Not from this folder alone. The examples mention tools like Slack, Email, Calendar, and Documents as ideal information sources, but this skill does not include bundled connectors here. In practice, either your agent environment must already expose those tools, or you must paste the relevant material in.
How is it better than a generic “write me an update” request?
Generic prompts often miss audience calibration and structure. The internal-comms guide improves outcomes by narrowing the task: for example, a 3P should be brief, leadership-readable, and split into Progress, Plans, and Problems. That constraint usually produces a more usable first draft.
How to Improve internal-comms skill
Give stronger source material, not just a broader request
The best upgrade is better inputs:
- bullet notes from team leads
- links to source docs
- Slack messages with reactions or visibility
- a list of shipped items, decisions, blockers, and upcoming work
- rough employee questions for FAQ synthesis
The skill improves dramatically when it has evidence to compress.
State the audience with precision
“Leadership,” “whole company,” and “teammates” are not interchangeable.
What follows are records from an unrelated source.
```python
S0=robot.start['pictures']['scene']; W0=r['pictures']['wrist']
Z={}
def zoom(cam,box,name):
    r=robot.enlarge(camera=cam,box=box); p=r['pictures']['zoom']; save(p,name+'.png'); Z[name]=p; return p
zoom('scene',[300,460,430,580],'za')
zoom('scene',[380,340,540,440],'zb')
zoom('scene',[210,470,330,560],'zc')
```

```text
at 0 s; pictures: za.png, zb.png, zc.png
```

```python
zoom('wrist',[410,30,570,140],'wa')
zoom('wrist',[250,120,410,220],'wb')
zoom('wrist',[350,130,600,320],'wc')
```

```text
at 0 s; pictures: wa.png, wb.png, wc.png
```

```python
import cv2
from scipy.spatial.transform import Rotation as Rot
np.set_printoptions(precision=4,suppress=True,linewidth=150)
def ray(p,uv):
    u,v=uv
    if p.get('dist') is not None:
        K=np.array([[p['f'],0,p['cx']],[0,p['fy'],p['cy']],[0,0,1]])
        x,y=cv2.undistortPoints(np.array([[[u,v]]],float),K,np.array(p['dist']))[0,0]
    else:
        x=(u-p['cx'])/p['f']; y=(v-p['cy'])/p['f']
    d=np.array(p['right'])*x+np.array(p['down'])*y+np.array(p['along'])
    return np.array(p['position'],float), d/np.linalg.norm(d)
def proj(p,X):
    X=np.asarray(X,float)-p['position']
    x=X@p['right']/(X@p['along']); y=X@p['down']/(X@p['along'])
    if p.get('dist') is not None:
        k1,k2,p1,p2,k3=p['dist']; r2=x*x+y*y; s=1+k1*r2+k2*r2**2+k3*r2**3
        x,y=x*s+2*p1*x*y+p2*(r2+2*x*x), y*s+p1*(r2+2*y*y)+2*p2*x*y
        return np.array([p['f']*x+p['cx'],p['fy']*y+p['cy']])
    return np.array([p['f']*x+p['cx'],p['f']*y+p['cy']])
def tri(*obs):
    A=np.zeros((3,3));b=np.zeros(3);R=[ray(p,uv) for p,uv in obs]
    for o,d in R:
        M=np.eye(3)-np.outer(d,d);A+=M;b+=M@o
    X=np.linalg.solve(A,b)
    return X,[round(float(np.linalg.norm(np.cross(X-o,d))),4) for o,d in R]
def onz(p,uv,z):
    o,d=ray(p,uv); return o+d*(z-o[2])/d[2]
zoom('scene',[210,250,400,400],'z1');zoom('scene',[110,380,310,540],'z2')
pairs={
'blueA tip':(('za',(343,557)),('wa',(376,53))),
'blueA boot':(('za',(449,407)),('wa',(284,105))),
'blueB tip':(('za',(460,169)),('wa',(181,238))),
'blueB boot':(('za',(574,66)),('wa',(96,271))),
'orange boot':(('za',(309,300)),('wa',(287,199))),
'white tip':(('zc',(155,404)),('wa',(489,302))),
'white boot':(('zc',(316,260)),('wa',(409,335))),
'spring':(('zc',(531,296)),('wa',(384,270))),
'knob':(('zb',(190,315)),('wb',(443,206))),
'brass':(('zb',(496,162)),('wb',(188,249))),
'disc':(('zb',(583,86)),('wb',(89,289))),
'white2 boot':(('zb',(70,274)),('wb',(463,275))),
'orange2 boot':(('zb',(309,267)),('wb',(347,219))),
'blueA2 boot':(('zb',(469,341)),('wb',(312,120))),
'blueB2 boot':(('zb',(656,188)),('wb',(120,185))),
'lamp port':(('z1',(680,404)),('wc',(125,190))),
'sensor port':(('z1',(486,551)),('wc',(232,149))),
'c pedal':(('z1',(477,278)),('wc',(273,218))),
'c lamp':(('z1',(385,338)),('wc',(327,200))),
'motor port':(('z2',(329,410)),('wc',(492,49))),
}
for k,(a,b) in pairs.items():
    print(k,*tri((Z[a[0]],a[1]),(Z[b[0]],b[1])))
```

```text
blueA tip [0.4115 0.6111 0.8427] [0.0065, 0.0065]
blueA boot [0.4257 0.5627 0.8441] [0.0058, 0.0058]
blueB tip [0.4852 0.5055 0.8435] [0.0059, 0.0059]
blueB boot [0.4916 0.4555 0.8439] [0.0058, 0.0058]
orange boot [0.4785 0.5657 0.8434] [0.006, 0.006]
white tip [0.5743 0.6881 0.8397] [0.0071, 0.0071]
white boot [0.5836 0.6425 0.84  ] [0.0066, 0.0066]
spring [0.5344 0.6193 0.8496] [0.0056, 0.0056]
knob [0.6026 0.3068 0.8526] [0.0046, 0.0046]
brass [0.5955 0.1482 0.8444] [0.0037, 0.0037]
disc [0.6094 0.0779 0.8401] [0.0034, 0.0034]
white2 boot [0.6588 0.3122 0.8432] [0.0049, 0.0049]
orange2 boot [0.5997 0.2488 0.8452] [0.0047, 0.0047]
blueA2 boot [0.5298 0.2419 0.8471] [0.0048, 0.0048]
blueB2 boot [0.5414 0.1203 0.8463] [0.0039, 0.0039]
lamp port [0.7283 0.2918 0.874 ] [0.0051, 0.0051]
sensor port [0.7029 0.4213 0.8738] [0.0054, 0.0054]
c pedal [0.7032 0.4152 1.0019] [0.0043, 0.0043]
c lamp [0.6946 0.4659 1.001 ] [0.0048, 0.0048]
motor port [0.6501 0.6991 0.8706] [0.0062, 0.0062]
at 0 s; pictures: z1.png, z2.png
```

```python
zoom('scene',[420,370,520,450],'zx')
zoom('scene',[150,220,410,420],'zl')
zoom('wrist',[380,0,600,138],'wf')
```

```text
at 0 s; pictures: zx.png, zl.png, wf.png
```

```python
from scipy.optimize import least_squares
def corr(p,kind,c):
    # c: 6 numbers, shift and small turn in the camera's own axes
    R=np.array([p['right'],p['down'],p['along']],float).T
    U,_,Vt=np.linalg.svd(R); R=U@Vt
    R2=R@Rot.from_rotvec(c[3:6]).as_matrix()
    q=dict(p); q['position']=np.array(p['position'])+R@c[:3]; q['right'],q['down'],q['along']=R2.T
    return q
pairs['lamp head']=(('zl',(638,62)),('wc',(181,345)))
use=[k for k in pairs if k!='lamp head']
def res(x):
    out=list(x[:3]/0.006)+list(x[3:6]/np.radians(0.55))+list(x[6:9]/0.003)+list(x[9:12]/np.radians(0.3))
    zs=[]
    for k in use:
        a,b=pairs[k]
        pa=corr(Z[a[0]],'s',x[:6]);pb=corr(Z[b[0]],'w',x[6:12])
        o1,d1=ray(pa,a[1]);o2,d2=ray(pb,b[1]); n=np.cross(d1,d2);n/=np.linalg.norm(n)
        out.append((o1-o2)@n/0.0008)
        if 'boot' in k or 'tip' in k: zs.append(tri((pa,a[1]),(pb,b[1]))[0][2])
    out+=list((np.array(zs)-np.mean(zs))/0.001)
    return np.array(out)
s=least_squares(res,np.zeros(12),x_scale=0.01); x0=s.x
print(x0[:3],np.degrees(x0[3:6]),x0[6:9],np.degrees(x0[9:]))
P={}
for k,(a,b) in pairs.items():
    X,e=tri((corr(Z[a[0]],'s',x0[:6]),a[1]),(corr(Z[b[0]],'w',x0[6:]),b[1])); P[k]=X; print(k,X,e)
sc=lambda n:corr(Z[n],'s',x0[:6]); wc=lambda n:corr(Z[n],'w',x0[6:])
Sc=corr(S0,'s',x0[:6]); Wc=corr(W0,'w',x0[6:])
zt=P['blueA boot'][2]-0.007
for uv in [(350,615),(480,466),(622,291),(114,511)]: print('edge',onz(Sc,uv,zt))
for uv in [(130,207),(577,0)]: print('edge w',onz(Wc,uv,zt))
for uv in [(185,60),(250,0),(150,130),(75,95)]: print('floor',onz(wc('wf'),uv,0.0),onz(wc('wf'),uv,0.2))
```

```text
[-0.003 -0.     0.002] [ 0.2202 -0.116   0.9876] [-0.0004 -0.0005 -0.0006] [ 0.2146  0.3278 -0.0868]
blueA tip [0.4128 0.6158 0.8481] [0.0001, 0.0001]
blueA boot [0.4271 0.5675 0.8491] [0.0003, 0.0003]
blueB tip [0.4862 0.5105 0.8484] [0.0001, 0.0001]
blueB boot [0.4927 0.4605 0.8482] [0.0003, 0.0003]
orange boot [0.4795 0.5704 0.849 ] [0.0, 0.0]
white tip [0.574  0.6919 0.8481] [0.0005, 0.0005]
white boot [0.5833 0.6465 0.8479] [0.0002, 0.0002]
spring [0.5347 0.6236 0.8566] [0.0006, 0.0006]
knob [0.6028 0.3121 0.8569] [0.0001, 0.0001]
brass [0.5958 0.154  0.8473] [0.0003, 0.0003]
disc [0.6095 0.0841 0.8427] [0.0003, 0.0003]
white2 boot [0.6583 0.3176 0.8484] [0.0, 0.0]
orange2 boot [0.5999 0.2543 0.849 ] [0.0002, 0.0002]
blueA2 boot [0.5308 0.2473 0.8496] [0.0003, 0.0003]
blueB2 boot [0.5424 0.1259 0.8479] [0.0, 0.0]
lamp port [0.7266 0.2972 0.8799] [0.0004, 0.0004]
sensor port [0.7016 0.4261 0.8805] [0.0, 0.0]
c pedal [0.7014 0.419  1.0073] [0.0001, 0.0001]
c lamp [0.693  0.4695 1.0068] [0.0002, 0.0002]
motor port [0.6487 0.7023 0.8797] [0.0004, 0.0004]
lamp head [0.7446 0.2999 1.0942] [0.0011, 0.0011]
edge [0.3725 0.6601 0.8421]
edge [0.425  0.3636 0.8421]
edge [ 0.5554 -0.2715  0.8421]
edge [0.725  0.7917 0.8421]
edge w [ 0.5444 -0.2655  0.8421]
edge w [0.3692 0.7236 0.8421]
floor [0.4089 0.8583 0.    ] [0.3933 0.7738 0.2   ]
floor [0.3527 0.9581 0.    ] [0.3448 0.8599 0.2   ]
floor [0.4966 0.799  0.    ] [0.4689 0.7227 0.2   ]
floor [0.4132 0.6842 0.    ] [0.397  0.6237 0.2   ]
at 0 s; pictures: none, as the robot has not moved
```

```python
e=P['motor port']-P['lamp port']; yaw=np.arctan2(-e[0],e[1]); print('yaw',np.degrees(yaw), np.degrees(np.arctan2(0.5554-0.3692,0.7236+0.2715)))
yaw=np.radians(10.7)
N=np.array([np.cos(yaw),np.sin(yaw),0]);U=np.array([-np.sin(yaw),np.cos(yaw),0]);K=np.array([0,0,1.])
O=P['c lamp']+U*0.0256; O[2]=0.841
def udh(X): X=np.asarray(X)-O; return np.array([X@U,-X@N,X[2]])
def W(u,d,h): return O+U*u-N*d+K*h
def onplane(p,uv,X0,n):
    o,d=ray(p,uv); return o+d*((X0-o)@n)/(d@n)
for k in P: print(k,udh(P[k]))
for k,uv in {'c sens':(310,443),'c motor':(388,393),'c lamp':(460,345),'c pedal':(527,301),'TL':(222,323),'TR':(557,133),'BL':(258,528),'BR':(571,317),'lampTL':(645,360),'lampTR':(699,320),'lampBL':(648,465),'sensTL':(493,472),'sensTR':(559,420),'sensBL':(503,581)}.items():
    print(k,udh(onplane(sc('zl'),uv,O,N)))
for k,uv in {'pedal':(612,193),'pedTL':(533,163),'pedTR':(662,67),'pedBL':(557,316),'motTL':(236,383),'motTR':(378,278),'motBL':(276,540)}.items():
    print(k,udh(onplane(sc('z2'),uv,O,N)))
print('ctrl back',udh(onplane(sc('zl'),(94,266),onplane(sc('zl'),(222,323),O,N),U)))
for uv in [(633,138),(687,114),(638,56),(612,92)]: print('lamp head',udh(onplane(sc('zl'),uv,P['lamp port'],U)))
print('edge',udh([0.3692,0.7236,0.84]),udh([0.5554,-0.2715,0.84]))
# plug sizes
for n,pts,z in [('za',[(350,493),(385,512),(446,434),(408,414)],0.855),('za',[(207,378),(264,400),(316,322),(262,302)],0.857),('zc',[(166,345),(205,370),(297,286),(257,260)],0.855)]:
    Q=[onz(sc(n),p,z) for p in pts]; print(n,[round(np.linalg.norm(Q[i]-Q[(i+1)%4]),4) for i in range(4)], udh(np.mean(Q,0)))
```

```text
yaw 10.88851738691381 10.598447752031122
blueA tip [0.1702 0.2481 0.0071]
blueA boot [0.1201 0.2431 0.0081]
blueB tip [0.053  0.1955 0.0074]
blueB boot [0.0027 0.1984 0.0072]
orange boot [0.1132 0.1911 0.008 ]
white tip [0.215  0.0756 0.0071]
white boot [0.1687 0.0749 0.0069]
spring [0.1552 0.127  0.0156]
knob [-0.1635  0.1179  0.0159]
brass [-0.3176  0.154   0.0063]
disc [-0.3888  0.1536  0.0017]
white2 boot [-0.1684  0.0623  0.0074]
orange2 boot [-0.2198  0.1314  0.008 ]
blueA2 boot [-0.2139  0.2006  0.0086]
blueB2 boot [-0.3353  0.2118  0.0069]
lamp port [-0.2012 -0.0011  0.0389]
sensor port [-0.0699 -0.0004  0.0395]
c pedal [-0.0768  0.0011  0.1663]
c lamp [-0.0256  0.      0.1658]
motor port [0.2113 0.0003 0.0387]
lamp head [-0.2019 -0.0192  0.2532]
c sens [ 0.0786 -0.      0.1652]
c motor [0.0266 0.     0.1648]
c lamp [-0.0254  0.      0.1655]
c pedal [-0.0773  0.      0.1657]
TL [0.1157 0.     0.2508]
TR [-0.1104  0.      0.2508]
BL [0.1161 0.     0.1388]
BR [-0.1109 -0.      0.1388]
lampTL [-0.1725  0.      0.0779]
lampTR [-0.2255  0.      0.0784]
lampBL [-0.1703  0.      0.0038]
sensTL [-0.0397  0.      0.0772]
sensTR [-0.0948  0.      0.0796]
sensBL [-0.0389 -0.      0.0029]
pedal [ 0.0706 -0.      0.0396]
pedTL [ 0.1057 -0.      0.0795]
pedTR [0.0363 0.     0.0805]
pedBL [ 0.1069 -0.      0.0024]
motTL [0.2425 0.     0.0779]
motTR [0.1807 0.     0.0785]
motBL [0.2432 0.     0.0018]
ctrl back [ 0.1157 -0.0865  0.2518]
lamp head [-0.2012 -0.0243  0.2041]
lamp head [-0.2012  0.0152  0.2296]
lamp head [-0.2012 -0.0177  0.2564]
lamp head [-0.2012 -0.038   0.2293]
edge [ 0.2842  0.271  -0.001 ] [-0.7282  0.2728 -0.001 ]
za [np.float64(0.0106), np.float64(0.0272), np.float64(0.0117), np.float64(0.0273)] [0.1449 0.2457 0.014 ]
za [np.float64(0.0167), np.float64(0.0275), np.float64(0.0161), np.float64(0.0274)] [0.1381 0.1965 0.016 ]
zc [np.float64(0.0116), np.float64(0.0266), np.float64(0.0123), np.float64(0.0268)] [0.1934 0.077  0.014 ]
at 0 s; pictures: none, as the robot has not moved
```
Stronger prompt:
- “Write for executives who know the project name but not sprint-level details.”
- “Write for the full company, including non-technical teams.”
- “Write for employees already discussing this topic in Slack.”
Audience precision changes terminology, detail level, and what counts as important.
Separate facts, interpretations, and risks
A common failure mode in internal-comms usage is blending confirmed facts with optimistic narrative. To avoid that, provide inputs in three buckets:
- confirmed facts
- proposed framing
- unresolved questions or risks
That makes it easier for the model to avoid accidental overstatement.
Add explicit format constraints
If you want output that survives review, specify:
- max length
- bullet count
- required sections
- must-include links
- prohibited phrases
- level of confidence around uncertain items
For example, the newsletter example clearly benefits from bullet count and link expectations. The 3P example clearly benefits from strict brevity.
Improve the first draft with targeted revision asks
Do not just say “make it better.” Use revision prompts like:
- “Make the Problems section more concrete.”
- “Cut jargon for a company-wide audience.”
- “Add links where a reader would want to click through.”
- “Reduce this from 220 words to 120 without losing the main blocker.”
- “Turn repeated project details into one executive summary line.”
These instructions align with the skill’s real strengths.
Watch for the main failure modes
The most common issues are:
- choosing the wrong example file
- writing at the wrong context level
- repeating raw notes instead of synthesizing them
- vague blockers
- missing links in newsletter-style outputs
- FAQs that answer what leadership wants to say rather than what employees are actually asking
Checking for these failure modes is the fastest way to improve internal-comms output quality.
Extend the skill for your company
If the stock internal-comms skill is close but not enough, the cleanest improvement is to add your own example files for:
- meeting recap format
- incident review summary
- launch announcement
- org change memo
- monthly business review digest
This skill’s design is example-driven, so adding company-native templates is usually more valuable than writing longer generic instructions.